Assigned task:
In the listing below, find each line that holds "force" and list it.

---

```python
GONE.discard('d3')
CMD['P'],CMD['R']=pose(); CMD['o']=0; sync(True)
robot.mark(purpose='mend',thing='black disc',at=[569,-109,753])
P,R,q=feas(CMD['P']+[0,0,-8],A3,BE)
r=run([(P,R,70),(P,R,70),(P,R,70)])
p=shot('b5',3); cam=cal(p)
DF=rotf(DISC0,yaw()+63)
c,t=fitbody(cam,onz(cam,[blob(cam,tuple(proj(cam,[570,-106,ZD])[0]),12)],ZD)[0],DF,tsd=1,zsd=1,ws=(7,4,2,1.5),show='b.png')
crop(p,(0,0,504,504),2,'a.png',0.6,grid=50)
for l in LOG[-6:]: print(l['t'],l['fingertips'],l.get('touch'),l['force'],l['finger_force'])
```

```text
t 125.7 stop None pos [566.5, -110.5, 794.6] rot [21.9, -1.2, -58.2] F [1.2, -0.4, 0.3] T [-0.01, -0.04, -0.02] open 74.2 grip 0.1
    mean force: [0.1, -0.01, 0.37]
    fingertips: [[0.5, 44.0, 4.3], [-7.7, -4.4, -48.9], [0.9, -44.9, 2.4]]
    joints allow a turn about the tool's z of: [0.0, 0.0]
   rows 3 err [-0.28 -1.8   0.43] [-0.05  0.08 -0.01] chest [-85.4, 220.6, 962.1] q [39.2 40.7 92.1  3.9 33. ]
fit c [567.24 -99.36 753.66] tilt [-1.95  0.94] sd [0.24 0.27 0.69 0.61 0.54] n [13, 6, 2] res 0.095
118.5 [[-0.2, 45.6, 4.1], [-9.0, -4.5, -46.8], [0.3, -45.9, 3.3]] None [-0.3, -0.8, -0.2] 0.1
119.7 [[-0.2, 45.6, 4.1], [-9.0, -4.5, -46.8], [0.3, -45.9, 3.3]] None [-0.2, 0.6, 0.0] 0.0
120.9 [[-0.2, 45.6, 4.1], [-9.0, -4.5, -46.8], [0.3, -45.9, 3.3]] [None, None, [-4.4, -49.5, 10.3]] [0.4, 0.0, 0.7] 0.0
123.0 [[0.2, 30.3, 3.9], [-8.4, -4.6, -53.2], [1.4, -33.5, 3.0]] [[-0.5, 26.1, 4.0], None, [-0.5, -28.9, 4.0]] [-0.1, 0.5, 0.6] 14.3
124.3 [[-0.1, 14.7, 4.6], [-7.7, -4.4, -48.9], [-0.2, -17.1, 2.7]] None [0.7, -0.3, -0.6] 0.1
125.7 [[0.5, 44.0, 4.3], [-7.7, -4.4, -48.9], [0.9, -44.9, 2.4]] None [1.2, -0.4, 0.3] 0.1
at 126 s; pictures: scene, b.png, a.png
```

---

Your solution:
for l in LOG[-6:]: print(l['t'],l['fingertips'],l.get('touch'),l['force'],l['finger_force'])
    mean force: [0.1, -0.01, 0.37]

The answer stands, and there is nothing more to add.